I didn't want to lose the data/system I already had on my iMac's drive, but I knew that the end of the volume was empty and unused since it was a pretty fresh install (and large disk), so I skipped defragmenting the drive.

[1] booted a debian linux ppc install disk, exited to shell when I could.

[2] ran 'parted' on the iMac drive

[3] resized the mac partition, and created a new small partition with the free space at the end of the drive.

[4] rebooted with a Mac OS install disk

[5] using the apple disk utilities app, under the preferences menu made the new volume 'mounted at boot time'

[6] rebooted (original system on hd)

[7] The system asked if I wanted to initialize the volume, and I did.

[8] ta-da!

 

Charlieman

Well-known member
Ten out of ten for bravery, Equant. I wonder if a similar sort of procedure might be achieved on an Intel Mac using the BootCamp installation utilities? Possibly use BootCamp to perform steps 1 to 3 (ie shrink the existing disk, create a new partition). Then use Disk Utility under OS X to convert the second partition back to HFS+.

 

equant

Well-known member
Lol, thanks Charlieman, and thanks for your original hypothesis. I don't know anything about OSX, so I can't ponder your post.

And as a further note about the appleshare limit...

From my real world results it looks like the appleshare volume size limit for System 6 is somewhere between 3 and 10 gigs. Sooo, I'd have to guess that the real limit is either 4096 MB or 8192 MB since those would correspond with 36 and 37 bits.

Also, I've been able to access/read files on a 3 gig volume from system 6, but not write to it (as discussed in a different 68kmla thread), so I guess three's a lower limit for being able to write to the volume.

 

Anonymous Freak

Well-known member
Ten out of ten for bravery, Equant. I wonder if a similar sort of procedure might be achieved on an Intel Mac using the BootCamp installation utilities?

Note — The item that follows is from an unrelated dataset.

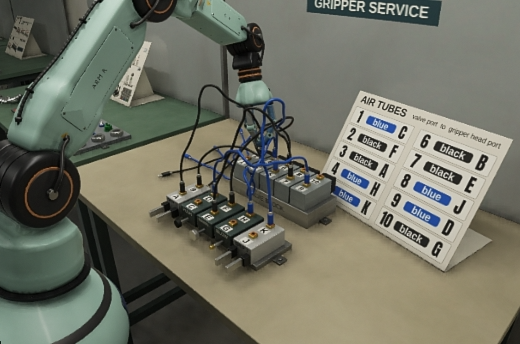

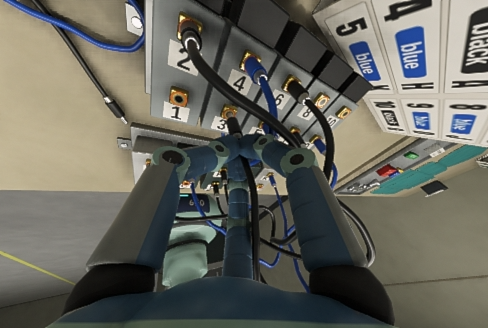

Possibly use BootCamp to perform steps 1 to 3 (ie shrink the existing disk, create a new partition). Then use Disk Utility under OS X to convert the second partition back to HFS+.
Yes, that works just fine. But you can't expand the main partition back that way, since Disk Utility can't enlarge partitions, and Boot Camp Assistant (which can expand it,) doesn't see the partition anymore.

 

equant

Well-known member
Yes, that works just fine. But you can't expand the main partition back that way, since Disk Utility can't enlarge partitions, and Boot Camp Assistant (which can expand it,) doesn't see the partition anymore.
It'd be easy enough to pull the second partition back into first using fdisk or parted (off of a linux/bsd install/recovery disc) if you needed, but I don't know what OS9 or OSX would think when it saw the drive.